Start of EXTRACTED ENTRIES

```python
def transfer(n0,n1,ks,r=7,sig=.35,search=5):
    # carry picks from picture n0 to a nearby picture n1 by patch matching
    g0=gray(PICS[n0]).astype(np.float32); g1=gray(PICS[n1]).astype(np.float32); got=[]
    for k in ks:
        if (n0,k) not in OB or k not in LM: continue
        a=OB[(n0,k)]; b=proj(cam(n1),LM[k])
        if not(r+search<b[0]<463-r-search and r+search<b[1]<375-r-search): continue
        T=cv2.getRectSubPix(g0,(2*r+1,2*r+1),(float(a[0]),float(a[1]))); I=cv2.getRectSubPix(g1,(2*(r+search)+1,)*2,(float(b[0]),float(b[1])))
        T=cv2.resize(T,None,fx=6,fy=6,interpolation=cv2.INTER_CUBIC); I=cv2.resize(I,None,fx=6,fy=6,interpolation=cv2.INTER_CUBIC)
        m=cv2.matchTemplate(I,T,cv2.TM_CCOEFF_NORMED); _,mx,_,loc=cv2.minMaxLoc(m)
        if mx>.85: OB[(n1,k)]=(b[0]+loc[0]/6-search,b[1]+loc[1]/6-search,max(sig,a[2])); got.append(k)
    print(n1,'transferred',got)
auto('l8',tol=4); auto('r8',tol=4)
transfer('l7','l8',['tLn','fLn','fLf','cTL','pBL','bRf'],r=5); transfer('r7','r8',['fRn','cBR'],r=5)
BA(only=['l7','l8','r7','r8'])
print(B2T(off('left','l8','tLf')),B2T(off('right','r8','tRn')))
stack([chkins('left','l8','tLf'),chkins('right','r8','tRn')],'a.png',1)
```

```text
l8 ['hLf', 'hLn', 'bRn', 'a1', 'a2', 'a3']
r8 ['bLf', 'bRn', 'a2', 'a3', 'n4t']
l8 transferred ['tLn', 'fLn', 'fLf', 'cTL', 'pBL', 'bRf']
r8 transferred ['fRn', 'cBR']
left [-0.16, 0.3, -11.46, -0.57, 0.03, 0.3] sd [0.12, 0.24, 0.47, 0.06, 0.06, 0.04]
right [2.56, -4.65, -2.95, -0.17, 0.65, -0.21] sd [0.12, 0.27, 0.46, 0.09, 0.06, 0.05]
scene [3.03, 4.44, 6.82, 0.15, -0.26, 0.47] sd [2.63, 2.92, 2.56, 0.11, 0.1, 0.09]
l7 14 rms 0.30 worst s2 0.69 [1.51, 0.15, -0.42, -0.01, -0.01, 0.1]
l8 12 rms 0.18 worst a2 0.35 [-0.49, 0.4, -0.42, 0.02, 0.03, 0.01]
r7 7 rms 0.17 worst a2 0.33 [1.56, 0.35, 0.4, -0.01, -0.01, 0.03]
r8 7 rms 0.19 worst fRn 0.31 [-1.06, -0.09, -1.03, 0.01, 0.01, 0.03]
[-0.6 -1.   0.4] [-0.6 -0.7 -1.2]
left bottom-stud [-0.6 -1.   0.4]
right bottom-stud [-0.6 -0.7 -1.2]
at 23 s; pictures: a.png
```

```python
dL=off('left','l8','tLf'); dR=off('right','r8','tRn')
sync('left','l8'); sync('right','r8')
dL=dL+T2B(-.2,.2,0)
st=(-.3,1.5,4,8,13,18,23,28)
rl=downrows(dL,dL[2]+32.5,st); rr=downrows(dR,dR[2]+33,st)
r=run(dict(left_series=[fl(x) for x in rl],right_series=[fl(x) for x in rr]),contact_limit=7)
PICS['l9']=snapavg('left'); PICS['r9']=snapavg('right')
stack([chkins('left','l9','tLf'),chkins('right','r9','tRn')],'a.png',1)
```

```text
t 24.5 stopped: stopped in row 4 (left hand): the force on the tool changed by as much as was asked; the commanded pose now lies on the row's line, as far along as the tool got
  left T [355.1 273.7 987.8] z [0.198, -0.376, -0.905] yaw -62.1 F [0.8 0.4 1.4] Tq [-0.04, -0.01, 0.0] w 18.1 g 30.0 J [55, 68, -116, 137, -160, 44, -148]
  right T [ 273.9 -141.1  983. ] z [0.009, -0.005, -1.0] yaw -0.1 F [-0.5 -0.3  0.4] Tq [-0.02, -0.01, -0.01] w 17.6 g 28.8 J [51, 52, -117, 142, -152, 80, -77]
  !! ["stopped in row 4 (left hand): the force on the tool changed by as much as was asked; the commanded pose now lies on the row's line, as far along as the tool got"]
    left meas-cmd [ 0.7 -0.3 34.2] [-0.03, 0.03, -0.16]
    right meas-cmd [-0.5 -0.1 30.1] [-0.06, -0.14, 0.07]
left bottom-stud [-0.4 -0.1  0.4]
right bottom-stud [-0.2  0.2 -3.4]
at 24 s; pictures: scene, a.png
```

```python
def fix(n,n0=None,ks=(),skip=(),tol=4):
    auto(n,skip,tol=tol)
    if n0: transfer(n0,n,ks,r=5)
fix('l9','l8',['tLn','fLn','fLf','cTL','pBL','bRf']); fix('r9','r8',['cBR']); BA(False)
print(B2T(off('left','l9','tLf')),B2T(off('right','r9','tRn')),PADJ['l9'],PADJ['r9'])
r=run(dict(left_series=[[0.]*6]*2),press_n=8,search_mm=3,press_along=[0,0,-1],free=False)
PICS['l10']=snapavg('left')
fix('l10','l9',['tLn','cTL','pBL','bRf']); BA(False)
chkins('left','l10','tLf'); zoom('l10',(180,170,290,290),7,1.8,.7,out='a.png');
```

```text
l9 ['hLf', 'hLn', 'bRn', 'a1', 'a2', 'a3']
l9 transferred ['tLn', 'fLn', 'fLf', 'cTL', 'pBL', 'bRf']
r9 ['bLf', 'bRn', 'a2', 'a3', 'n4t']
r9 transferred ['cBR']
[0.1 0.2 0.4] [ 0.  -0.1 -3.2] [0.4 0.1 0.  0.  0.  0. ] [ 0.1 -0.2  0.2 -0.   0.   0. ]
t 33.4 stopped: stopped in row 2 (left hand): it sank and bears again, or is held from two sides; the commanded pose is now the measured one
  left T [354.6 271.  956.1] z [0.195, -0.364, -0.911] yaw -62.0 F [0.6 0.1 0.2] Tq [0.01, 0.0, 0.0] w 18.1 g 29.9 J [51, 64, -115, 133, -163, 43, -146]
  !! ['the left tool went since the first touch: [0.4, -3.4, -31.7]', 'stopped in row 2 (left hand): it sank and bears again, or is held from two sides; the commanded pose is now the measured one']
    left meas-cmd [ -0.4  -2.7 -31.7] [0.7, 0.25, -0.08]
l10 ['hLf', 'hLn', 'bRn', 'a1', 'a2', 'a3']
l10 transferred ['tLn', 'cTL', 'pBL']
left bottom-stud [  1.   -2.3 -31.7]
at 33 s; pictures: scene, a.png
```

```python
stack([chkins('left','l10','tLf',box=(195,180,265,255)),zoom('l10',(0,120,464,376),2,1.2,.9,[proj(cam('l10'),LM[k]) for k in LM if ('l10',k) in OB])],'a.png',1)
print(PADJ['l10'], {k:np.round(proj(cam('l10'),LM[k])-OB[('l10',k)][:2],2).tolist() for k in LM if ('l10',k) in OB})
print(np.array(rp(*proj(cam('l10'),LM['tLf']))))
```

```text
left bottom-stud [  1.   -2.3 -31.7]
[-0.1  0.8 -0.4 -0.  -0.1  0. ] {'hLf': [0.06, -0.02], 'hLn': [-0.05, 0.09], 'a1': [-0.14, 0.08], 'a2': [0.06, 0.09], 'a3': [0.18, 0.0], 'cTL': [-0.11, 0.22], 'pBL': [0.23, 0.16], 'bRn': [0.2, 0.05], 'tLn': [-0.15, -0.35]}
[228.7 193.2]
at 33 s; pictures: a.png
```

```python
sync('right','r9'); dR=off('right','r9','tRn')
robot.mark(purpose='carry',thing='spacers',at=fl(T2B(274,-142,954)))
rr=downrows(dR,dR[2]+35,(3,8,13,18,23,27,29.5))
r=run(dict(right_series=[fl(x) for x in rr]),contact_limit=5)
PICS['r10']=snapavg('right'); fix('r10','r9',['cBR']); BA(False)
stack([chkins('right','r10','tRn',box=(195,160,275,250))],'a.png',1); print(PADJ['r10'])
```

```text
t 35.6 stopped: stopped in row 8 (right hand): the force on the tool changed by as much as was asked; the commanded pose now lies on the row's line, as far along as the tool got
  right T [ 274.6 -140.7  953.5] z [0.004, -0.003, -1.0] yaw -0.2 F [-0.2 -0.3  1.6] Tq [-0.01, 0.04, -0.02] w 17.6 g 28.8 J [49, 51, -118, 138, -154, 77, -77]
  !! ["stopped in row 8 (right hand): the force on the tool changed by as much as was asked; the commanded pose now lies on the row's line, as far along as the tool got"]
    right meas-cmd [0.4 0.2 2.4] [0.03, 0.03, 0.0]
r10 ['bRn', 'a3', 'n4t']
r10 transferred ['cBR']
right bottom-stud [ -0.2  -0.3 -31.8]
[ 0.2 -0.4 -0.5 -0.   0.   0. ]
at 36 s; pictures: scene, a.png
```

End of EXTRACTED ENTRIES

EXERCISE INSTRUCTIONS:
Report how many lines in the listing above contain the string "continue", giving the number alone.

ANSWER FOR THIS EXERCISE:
2